9 réponses à “Aviation : nouvelles normes environnementales

  1. C’est une bonne chose que les moteurs d’avions soient de plus en plus économiques et donc polluent de moins en moins. Mais en tant qu’expert de l’aviation j’aimerais bien que vous protestiez contre l’hystérie actuelle qui veut faire de l’aviation le bouc émissaire de tout.

    On voudrait empêcher les gens de prendre l’avion en surtaxant de manière ridicule les billets d’avion et en imposant des taxes de toutes sortes aux compagnies d’aviation. C’est absurde et ça n’est certainement pas comme ça qu’on va lutter contre le réchauffement climatique (si tant est qu’il existe et qu’il est dû à l’action humaine ce qui est loin d’être certain).

    Voyager en avion, pour beaucoup de gens comme moi, est une nécessité professionnelle vitale. Étant indépendant j’ai besoin de prix bas pour les tickets d’avions autrement je ne peux pas m’en sortir. Donc cette campagne hystérique ne profitera qu’aux hommes d’affaires multimillionaires qui peuvent payer n’importe quel prix pour voyager en première classe et ne doivent pas calculer leur budget.

    Yenamarre !!!!

  2. Est-ce un blog ou de la relation publique payante?
    Il est bien entendu encourageant que les avionneurs améliorent le rendement et la propreté de leurs avions.
    Mais si le nombre de vols est multiplié par 3 parce que c’est bon marché le résultat est mauvais.
    Les gens doivent se poser la question du bon sens d’un voyage en avion pour 2-3 jours. Si c’est pour découvrir une culture, un musée ou juste pour boire 3 bières.
    Vous le savez comme moi que le biokérosène est une foutaise écologique sans nom (destruction de forêt vierge pour de l’huile de palme à Bornéo par exemple)

    1. @OLivier,

      Si l’aviation devient quasi propre, les voyages mêmes de courte distance ne seront plus un problème. Si vous aviez pris la peine de lire les articles précédents, lorsque j’évoque le bio-kérosène, il s’agit de production à base de déchets ménager, d’huile de friture et de compost. Plus rien à voir avec les premiers essais, qui vous avez raisons, étaient scandaleux puisqu’ils détruisaient les forêts ou poussaient à une reconversion de l’agriculture.

      1. Merci Pascal, je vais vous répondre ici.
        Le bio-carburant est du pur greenwashing, les rejets sont les mêmes sauf qu’il n’y a pas extraction de matière première. Un plus, mais pas de quoi fouetter le CO2 et autres saloperies beaucoup moins connues (méthane, poussières radio-actives, bcp d’énergie électrique, etc).
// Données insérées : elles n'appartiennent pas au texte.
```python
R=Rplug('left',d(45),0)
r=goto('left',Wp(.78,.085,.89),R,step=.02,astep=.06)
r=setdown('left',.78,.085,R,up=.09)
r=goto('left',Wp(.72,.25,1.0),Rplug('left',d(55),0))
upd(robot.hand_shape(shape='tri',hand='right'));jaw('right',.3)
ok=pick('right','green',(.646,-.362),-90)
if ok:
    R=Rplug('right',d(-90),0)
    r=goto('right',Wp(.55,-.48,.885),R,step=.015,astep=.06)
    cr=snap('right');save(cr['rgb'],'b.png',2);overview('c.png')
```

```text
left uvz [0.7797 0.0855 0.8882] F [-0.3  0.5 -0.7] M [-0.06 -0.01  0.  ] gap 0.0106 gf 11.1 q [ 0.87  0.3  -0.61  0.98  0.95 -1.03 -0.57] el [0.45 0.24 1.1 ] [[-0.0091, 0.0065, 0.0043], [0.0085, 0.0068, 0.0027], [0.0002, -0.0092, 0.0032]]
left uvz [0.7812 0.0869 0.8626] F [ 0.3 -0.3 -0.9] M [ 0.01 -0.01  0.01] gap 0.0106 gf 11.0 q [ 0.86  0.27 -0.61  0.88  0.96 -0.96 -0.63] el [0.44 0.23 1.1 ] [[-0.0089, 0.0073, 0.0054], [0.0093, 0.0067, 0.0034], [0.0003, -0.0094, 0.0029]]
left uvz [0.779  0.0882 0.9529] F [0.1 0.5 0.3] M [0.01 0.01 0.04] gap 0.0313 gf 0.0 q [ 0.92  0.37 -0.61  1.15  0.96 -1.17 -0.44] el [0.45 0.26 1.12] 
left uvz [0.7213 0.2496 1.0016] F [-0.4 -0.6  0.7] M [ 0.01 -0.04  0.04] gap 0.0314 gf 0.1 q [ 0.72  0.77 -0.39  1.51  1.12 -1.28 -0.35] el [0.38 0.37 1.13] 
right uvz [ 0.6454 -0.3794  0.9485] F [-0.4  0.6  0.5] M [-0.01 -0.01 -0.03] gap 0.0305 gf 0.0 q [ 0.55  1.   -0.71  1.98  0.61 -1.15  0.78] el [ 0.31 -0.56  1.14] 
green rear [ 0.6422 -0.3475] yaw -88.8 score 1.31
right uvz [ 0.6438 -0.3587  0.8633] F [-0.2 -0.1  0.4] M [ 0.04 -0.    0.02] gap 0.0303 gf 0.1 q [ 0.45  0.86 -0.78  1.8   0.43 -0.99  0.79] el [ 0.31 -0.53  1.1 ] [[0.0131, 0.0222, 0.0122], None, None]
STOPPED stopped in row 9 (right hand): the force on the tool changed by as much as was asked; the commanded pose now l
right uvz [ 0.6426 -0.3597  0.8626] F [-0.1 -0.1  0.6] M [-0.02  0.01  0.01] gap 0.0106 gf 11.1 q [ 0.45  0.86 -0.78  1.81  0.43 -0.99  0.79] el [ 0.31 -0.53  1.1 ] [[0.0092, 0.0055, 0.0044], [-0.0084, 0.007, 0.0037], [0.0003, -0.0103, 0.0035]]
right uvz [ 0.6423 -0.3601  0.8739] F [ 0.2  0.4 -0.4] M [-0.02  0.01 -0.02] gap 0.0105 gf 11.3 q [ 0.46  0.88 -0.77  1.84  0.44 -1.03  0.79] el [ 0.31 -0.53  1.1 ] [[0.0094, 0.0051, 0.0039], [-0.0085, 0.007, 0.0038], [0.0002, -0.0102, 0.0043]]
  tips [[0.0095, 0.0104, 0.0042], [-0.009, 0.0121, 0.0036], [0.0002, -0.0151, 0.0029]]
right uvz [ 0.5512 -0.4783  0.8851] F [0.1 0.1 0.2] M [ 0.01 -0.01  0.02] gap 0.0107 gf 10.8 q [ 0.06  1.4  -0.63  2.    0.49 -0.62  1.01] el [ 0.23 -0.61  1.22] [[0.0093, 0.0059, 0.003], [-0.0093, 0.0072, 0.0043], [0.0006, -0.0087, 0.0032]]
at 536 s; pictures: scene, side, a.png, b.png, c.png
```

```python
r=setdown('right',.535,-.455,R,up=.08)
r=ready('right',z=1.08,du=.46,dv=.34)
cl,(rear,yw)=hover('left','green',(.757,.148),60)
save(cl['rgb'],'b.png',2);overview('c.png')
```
        Suis d’accord avec mon homonyme Olivier, il ne s’agit pas d’interdire les voyages en avion, mais d’éviter les trajets funny, pour se changer ses idées de blues à grand coup de shopping/beers.

        Quant à l’entrepreneur qui pleure déjà sur une augmentation des billets, il doit d’urgence changer son business Plan, car si entre un billet à 50.- ou 300-, son entreprise est en jeu! 🙂

        1. @ M. Olivier Wilhem

          Le besoin de se déplacer rapidement concerne aussi le monde des affaires. Vous ne pouvez pas demander aux personnes actives, qui participent au développement économique, de prendre une retraite anticipée pour aller mener une vie humble et stationnaire à l’écart de la civilisation…

          1. Comme type actif, forcé à l’inactivité, j’accepte humblement votre réponse, cher Dominic 🙂

            P.S. on se connait?

  3. Oui, la pollution invisible est souvent la plus dangereuse et le Co2 n’est que la pointe de l’iceberg.
    Mais, fonctionnant à l’hydrogène, un réacteur serait-il possible?
    (et même si l’hydrogène coûte cher à produire et impossible 100% vert)

    1. @Olivier Wilheim,

      Il a eu une réflexion au début des années 1990 chez les avionneurs sur l’éventualité de faire voler des avions à l’hydrogène. Sur le fond, l’étude a été positive, mais a démontré qu’il faudrait un volume de réservoirs bien trop important par rapport à la charge transportée.

  4. Merci pour toute ces informations que vous publier sur les actions du monde de l’aviation. Enfin, l’occasion de se faire une véritable idée de ce qui se fait et ce qui doit encore l’être. Je suis par ailleurs très étonnée de voir que les gens qui parle de climat, de biocarburant en sont encore aux premiers essais et n’ont pas encore comprit que le compost permet de faire le chose correctement.